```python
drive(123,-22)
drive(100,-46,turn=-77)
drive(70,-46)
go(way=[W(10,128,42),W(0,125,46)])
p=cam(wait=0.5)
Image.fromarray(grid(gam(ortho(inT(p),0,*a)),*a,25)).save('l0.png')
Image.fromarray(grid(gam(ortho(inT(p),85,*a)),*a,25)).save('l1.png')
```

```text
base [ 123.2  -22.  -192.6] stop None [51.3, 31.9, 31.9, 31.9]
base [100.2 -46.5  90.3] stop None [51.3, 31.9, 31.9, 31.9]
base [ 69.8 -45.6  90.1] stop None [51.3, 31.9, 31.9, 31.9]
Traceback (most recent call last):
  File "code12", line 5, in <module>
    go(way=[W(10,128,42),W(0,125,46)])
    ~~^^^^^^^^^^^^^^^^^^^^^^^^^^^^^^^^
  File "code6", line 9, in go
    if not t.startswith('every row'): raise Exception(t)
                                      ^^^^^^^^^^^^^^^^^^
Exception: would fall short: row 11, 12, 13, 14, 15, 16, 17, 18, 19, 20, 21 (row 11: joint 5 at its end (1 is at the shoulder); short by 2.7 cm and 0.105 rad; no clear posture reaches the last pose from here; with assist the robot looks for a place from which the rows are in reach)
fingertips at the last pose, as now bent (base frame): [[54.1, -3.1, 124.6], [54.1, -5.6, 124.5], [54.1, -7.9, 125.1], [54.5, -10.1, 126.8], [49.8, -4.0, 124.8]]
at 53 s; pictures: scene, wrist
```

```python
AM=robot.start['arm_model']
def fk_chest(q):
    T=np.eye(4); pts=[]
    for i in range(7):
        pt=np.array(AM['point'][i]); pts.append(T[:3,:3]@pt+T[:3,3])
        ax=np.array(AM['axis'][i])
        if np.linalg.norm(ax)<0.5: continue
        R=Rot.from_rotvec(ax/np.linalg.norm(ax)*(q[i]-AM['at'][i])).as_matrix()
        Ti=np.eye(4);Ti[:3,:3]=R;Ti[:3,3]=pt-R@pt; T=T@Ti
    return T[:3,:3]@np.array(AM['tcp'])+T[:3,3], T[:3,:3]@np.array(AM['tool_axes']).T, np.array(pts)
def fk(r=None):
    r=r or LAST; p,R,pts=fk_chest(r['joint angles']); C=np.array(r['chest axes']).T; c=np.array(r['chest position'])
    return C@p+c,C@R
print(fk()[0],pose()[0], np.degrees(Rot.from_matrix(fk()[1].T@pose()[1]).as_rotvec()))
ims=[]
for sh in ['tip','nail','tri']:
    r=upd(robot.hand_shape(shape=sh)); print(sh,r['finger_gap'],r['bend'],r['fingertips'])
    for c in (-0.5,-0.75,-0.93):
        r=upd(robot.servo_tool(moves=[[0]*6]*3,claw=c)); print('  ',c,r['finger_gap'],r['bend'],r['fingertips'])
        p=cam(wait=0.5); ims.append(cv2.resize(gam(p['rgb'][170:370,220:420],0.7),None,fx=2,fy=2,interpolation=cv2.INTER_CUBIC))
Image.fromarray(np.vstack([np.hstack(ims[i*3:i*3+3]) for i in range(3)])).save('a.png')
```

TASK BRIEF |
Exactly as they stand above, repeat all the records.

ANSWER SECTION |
```python
drive(123,-22)
drive(100,-46,turn=-77)
drive(70,-46)
go(way=[W(10,128,42),W(0,125,46)])
p=cam(wait=0.5)
Image.fromarray(grid(gam(ortho(inT(p),0,*a)),*a,25)).save('l0.png')
Image.fromarray(grid(gam(ortho(inT(p),85,*a)),*a,25)).save('l1.png')
```

```text
base [ 123.2  -22.  -192.6] stop None [51.3, 31.9, 31.9, 31.9]
base [100.2 -46.5  90.3] stop None [51.3, 31.9, 31.9, 31.9]
base [ 69.8 -45.6  90.1] stop None [51.3, 31.9, 31.9, 31.9]
Traceback (most recent call last):
  File "code12", line 5, in <module>
    go(way=[W(10,128,42),W(0,125,46)])
    ~~^^^^^^^^^^^^^^^^^^^^^^^^^^^^^^^^
  File "code6", line 9, in go
    if not t.startswith('every row'): raise Exception(t)
                                      ^^^^^^^^^^^^^^^^^^
Exception: would fall short: row 11, 12, 13, 14, 15, 16, 17, 18, 19, 20, 21 (row 11: joint 5 at its end (1 is at the shoulder); short by 2.7 cm and 0.105 rad; no clear posture reaches the last pose from here; with assist the robot looks for a place from which the rows are in reach)
fingertips at the last pose, as now bent (base frame): [[54.1, -3.1, 124.6], [54.1, -5.6, 124.5], [54.1, -7.9, 125.1], [54.5, -10.1, 126.8], [49.8, -4.0, 124.8]]
at 53 s; pictures: scene, wrist
```

```python
AM=robot.start['arm_model']
def fk_chest(q):
    T=np.eye(4); pts=[]
    for i in range(7):
        pt=np.array(AM['point'][i]); pts.append(T[:3,:3]@pt+T[:3,3])
        ax=np.array(AM['axis'][i])
        if np.linalg.norm(ax)<0.5: continue
        R=Rot.from_rotvec(ax/np.linalg.norm(ax)*(q[i]-AM['at'][i])).as_matrix()
        Ti=np.eye(4);Ti[:3,:3]=R;Ti[:3,3]=pt-R@pt; T=T@Ti
    return T[:3,:3]@np.array(AM['tcp'])+T[:3,3], T[:3,:3]@np.array(AM['tool_axes']).T, np.array(pts)
def fk(r=None):
    r=r or LAST; p,R,pts=fk_chest(r['joint angles']); C=np.array(r['chest axes']).T; c=np.array(r['chest position'])
    return C@p+c,C@R
print(fk()[0],pose()[0], np.degrees(Rot.from_matrix(fk()[1].T@pose()[1]).as_rotvec()))
ims=[]
for sh in ['tip','nail','tri']:
    r=upd(robot.hand_shape(shape=sh)); print(sh,r['finger_gap'],r['bend'],r['fingertips'])
    for c in (-0.5,-0.75,-0.93):
        r=upd(robot.servo_tool(moves=[[0]*6]*3,claw=c)); print('  ',c,r['finger_gap'],r['bend'],r['fingertips'])
        p=cam(wait=0.5); ims.append(cv2.resize(gam(p['rgb'][170:370,220:420],0.7),None,fx=2,fy=2,interpolation=cv2.INTER_CUBIC))
Image.fromarray(np.vstack([np.hstack(ims[i*3:i*3+3]) for i in range(3)])).save('a.png')
```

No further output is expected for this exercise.